The surveillance will be clinical with an evaluation of the induced drowsiness, search for vertigo, particularly in patients who are still able to stand, and monitoring of neurological examination to detect an extrapyramidal syndrome.

Conclusion

Olanzapine is an atypical antipsychotic that has antiemetic activity due to its affinity for many central nervous system receptors, particularly to the chemoreceptor trigger zone and to the vomiting center. Its antiemetic use in the prevention and treatment of CINV is recommended as second or even first-line treatment in the oncology setting by MASCC and NCCN.

The published studies on the use of olanzapine as antiemetic treatment in the palliative setting reveal an efficiency and a good tolerance of this treatment, which is also available in several galenic forms adapted to several modes of administration, in particular the orodispersible form. We propose the use of olanzapine in the palliative setting in the event of nausea or vomiting refractory to the usual antiemetic treatments at a dose of 5 mg per day with possible 2.5 mg interdoses.

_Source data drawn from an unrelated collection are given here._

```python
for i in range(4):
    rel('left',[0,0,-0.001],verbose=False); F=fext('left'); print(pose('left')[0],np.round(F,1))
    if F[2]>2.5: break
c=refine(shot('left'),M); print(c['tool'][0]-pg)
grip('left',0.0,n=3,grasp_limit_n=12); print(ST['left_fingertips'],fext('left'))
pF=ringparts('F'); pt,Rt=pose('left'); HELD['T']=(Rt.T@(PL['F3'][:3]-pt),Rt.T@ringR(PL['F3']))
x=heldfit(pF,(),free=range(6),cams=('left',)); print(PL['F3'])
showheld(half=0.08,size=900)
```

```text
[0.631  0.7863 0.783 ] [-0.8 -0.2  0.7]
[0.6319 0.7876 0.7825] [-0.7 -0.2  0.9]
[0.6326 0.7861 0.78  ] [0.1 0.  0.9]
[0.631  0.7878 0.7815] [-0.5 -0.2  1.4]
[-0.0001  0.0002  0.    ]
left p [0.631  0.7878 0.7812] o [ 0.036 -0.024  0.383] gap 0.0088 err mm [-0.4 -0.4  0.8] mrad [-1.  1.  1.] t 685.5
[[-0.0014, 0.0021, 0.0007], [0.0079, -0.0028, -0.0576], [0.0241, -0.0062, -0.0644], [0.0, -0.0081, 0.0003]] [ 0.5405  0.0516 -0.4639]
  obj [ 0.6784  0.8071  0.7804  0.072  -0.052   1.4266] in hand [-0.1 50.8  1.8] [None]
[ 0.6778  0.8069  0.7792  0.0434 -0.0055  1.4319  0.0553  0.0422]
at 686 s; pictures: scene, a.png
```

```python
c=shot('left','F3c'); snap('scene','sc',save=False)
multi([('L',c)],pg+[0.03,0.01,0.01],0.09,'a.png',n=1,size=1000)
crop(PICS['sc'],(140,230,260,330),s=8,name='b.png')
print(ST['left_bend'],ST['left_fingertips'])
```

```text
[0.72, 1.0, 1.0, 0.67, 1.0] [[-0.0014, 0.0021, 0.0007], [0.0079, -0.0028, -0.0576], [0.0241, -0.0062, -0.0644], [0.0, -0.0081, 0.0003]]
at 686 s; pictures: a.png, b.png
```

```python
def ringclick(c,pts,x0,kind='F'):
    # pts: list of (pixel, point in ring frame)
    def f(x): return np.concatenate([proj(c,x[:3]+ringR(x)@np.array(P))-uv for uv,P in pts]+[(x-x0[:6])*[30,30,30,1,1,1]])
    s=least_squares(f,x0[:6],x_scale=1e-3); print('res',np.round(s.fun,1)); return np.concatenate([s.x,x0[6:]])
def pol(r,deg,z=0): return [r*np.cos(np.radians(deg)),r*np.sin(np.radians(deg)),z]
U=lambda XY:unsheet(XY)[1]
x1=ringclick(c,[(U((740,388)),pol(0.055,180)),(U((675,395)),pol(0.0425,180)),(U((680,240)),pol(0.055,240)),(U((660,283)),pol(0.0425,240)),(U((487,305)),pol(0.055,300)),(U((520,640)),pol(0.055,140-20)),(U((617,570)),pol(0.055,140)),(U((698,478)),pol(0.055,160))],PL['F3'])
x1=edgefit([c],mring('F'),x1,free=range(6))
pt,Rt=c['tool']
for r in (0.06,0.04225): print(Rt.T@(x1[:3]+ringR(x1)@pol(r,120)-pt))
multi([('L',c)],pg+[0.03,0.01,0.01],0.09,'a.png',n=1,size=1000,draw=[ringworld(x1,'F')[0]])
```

Contraindications to its use are hypersensitivity to the active substance and the risk of AACG, and patients at high risk of stroke or seizure.

Two recent studies published in 2019, larger (n = 30 and n = 40) than those listed in our review of the literature, confirmed the safety and efficacy of olanzapine as an antiemetic for patients with late-stage cancer not receiving chemotherapy or radiotherapy [56, 57]. However, only Navari’s research was a randomized, double-blind, placebo-controlled study. To date, studies are scarce and have a low statistical power and therefore more prospective randomized controlled trials are needed to determine the benefit of this treatment in palliative care patients, compared to placebo or usual treatments as prokinetics, 5-HT3 antagonists or NK1 antagonists. Due to these patients’ frailty, it would also be wise for these studies to use the lowest possible starting dose (2.5–5 mg per day). The quality of life of patients should also be considered to evaluate and recommend their use as first-line treatment in a palliative care setting.